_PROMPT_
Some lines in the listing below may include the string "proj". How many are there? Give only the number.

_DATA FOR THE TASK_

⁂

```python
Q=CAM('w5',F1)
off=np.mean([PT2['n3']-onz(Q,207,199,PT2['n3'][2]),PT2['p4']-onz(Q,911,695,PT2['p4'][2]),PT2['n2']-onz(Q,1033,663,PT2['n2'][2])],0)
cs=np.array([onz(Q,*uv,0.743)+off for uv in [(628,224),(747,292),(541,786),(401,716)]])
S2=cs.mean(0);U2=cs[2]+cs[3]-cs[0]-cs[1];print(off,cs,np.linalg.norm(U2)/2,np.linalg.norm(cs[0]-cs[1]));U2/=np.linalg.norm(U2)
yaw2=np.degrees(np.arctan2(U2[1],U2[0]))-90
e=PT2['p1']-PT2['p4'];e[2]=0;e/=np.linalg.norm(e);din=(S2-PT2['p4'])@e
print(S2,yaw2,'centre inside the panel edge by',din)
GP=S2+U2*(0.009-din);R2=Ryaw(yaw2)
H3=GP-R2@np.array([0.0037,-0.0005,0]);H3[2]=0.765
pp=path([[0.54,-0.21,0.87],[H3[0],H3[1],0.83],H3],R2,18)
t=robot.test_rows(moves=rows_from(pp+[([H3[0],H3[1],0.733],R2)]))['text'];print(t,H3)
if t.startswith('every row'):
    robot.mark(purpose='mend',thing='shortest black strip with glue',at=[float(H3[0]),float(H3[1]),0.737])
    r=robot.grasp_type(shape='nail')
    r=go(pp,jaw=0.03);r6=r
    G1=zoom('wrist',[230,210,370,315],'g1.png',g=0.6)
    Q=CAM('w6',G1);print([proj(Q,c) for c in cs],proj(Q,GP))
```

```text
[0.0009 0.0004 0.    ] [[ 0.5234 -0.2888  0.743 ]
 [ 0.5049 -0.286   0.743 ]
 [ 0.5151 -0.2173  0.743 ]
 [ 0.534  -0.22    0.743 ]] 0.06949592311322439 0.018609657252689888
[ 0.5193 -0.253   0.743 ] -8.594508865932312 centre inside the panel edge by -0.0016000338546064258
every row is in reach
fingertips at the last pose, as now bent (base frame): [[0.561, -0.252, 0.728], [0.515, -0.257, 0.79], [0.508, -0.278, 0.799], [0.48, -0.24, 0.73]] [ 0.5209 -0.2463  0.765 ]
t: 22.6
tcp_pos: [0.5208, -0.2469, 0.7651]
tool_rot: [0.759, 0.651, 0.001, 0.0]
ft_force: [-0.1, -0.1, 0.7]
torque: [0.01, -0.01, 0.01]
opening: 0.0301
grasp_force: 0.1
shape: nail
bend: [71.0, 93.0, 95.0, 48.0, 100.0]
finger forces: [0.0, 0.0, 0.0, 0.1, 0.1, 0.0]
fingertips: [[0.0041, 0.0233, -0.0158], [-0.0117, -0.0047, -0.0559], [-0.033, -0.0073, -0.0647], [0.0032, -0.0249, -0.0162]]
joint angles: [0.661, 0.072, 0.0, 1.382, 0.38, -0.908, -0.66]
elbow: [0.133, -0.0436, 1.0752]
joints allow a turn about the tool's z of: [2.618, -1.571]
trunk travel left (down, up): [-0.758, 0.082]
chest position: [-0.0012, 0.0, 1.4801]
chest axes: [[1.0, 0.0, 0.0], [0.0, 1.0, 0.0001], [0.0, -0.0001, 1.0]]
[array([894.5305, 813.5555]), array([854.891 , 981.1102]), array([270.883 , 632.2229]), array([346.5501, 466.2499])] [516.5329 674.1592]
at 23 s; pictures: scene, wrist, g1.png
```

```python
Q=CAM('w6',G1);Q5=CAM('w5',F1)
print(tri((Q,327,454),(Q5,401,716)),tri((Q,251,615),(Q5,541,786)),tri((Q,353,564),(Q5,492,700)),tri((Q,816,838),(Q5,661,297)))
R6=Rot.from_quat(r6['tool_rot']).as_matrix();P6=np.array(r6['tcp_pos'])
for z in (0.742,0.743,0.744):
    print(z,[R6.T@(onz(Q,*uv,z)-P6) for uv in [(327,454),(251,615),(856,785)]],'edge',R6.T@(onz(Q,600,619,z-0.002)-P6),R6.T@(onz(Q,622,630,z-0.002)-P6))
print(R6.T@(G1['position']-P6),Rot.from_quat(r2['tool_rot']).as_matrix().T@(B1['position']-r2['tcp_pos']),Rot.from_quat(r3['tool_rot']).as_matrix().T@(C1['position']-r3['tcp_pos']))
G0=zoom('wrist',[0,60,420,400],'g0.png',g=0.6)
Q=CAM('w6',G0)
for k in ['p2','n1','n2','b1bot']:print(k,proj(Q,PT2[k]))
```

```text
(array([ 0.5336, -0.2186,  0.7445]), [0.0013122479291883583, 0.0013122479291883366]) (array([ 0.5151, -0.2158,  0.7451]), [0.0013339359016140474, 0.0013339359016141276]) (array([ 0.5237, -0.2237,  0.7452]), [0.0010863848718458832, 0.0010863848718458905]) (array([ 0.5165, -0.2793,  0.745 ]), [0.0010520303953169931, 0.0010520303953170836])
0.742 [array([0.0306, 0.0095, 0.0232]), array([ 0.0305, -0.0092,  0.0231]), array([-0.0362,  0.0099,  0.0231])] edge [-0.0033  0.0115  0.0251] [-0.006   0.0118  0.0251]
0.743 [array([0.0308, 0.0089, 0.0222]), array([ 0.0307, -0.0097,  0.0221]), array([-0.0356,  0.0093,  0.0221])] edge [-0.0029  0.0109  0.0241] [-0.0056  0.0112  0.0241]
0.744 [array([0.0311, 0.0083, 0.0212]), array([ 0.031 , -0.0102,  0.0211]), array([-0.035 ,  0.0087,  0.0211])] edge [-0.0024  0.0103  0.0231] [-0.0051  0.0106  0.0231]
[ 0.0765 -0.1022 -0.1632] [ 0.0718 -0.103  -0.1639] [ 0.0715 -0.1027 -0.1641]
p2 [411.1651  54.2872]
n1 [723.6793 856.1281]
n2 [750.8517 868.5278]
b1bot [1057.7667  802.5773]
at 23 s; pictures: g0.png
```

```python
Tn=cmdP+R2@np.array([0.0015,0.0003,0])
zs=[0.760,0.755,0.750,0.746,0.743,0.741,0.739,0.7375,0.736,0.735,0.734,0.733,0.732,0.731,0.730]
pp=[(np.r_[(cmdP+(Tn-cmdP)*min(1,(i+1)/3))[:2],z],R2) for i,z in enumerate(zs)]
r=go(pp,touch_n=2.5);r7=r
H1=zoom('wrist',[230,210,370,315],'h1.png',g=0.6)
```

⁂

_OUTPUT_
2